Нахтигаль даже втайне радовался за них. Он думал, что брошенный по дороге раб возвращается к свободе и как-нибудь да оправится среди роскошной и родной для него природы. Он как-то даже поделился свою мыслью с Хаму, своим слугой. Тот принялся хохотать над простодушием Нахтигаля.

— Вот погоди, свалится который-нибудь из них, ты отстань и посмотри, что будет, — смеялся Хаму.

Смех и речи его так задели Нахтигаля, что тот решил воспользоваться первым же случаем. Этот случай, разумеется, представился очень скоро. Несколько времени спустя он заметил в стороне дороги одного из своих странников в общем довольно простодушного жителя Борну. Этот купец хлестал молодую негритянку, которая от усталости и болезни свалилась и не могла подняться. Нахтигаль проехал было мимо, но вспомнил слова Хаму и оглянулся. То, что он увидел, подняло дыбом волосы на его голове: несчастная валялась уже на земле в луже крови, а добродушный торговец спокойно вытирал свой окровавленный нож. Онемев от ужаса и негодования, путешественник безмолвно пропустил мимо себя палача, который, как ни в чем не бывало, заметил ему:

— Да, да, европеец, от этих проклятых негров не добьешься верности, — одни только убытки.

Оказалось, что торговцы и погонщики живого товара спокойно убивали всех изнеможденных и больных рабов, чтобы другим неповадно было притворяться. И эта жестокость оказывала свое действие. Ведь толпы рабов состояли из молодых женщин и подростков, которые всеми силами молодой души цепляются еще за жизнь, потому что не потеряли веры в лучшую участь.

Долго стоял путешественник недвижим в ужасе и в глубоком негодовании. Наконец, очнулся и поскакал вперед. Раньше, когда он встречал толпы исхудалых рабов в Сахаре, он не подозревал, что они представляют лишь малую и самую выносливую часть тех несчастных товарищей, которые погибли от руки подлых и жадных торговцев.

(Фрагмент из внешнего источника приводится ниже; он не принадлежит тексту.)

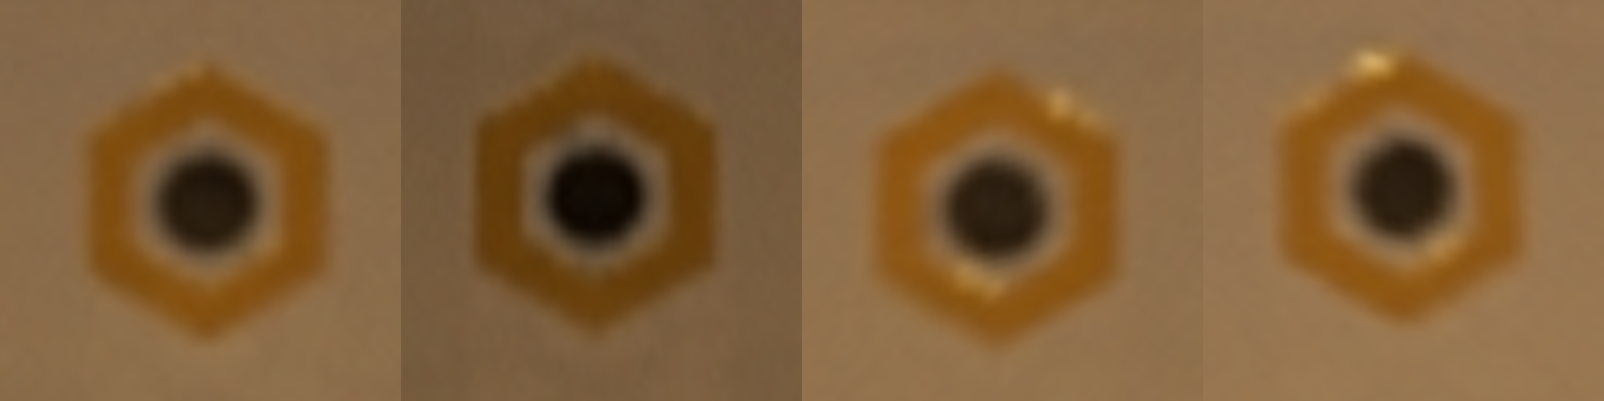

Усталость, голод и опасности пути казались Нахтигалю ничем в сравнении с чувством бессильного негодования, которое он ощущал перед лицом таких злодеяний. В конце концов жестокость и варварство торговцев рабами не приносит им никакой выгоды. Ряды невольников редели с каждым днем от истощения, голода и болезней. Уцелевшие напоминали скорее движущиеся скелеты, чем людей. У кого еще были силы, — а такими чаще всего, оказывались подростки, — те пользовались всяким случаем и убегали с единственной целью избавиться от изнурительного шаганья и отдохнуть.

Случаи для побегов представлялись всякий раз, как только караван проходил через какое-нибудь селение. Улучив момент, когда надсмотрщик или хозяин отходили подальше, невольники убегали в стороны и забивались в первую удобную хижину. Хозяин её, вместо того, чтобы выдать беглеца, прятал его, потому что беглый оставался его рабом.